Shared Article from Georgetown Law Center on Privacy and Technology
American Dragnet
One of two American adults is in a law enforcement face recognition database. An investigation.
Georgetown Law Center on Privacy and Technology @ americandragnet.org
Since its creation in 2003, ICE has consistently marketed itself as a law enforcement agency that targets criminal aliens,
a term the agency has used to describe noncitizens who have had contact with law enforcement, regardless of whether they were actually convicted of an offense.[] ICE uses the language of the criminal legal system to defend deportation rhetorically, but it also relies heavily on criminal legal system infrastructure to carry out enforcement operations. Over the last two decades, the immigrant rights movement has done powerful work to reveal the ways that ICE uses police and jails to investigate people for deportation, including through the notorious mandatory fingerprint sharing scheme known as Secure Communities (S-Comm), which established a system by which fingerprint scans taken by state and local law enforcement are automatically compared against a database operated by DHS, alerting ICE to possible immigration violations.[]

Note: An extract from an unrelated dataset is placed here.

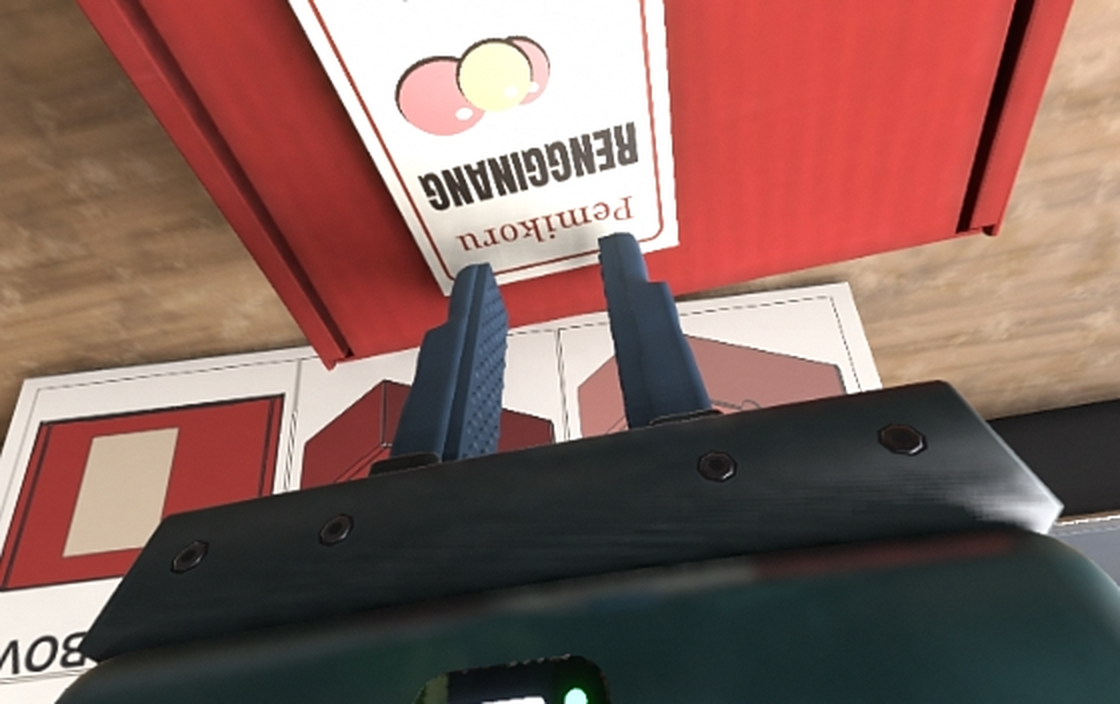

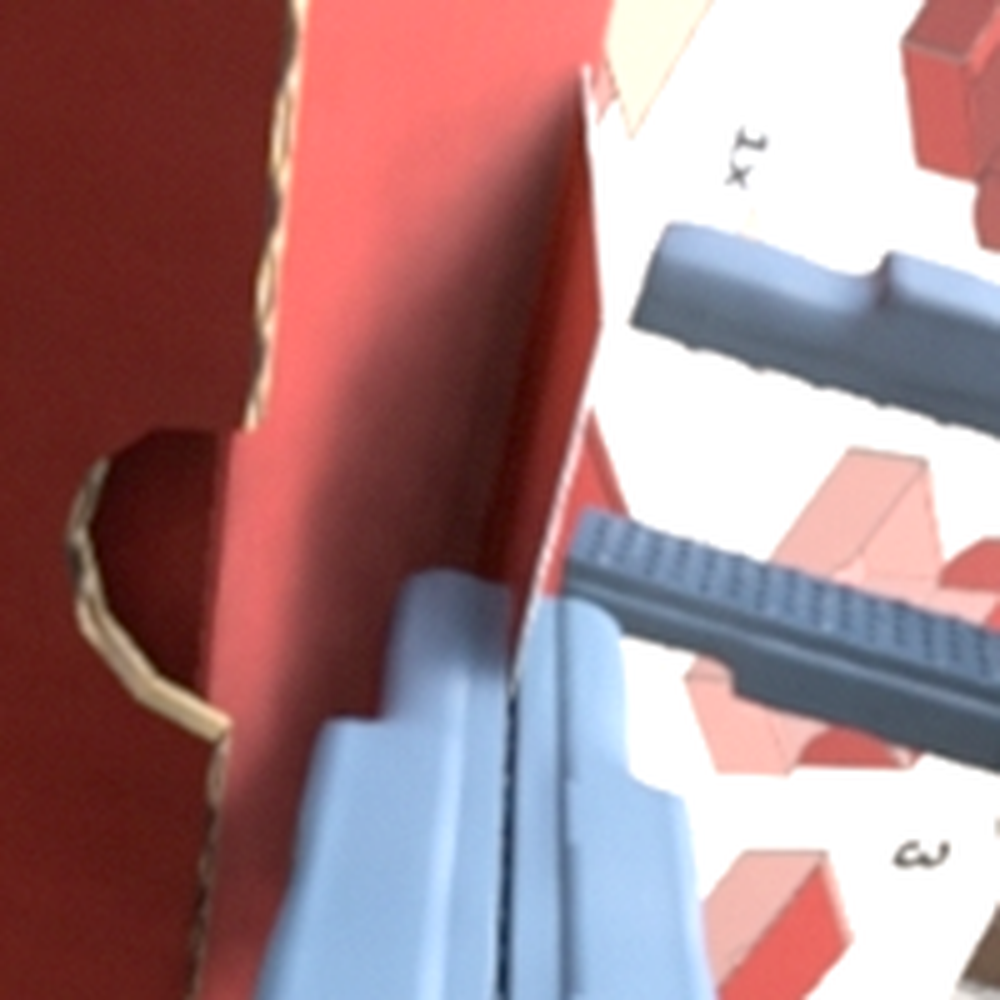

What has received less attention, however, is ICE’s deployment of a much broader array of data-sharing and data collection programs that amass information from sources outside of law enforcement.[] As cities and states have enacted sanctuary policies limiting law enforcement cooperation with immigration officials, ICE has progressively expanded its surveillance toolkit to include troves of data beyond what can be provided by state and local police. ICE has turned toward government agencies like DMVs, asking for driver information and requesting face recognition searches on entire license photo databases. It has ramped up investments in contracts with private data brokers, buying access to billions of pieces of data sourced from places like credit agencies and utility companies.
— American Dragnet: Data-Driven Deportation in the 21st Century, Finding 1
Georgetown Law Center on Privacy & Technology, 10 May 2022.
The result has been a vast, intrusive surveillance apparatus covering access to personally identifying information on the overwhelming majority of the American population, whether immigrant or native-born. Here’s the overview of the report.
This report, the product of a two-year investigation involving over 200 Freedom of Information requests, a review of over 100,000 ICE procurement transactions and a series of comprehensive legal surveys, fills many of those gaps. It explains the historical and legal context that has allowed ICE to create its dragnet and offers policymakers and advocates a frame through which to understand it. The report also illustrates the reach of ICE surveillance through case studies on ICE’s use of: (1) DMV data and photos; (2) utilities data; and (3) interview data from unaccompanied children detained at the border.
The results of our investigation paint a stark picture of dragnet surveillance, indicating that ICE has used face recognition technology to scan the driver’s license photographs of 1 in 3 adults, has access to the driver’s license data of 3 in 4 adults, is able to track the movements of drivers in cities home to 3 in 4 adults and could locate 3 in 4 adults through their utility records. Secrecy, impunity, dragnet surveillance–19 years after Byrd stood in the well of the U.S. Senate and declaimed against the Homeland Security Act, his warning has come to pass.[]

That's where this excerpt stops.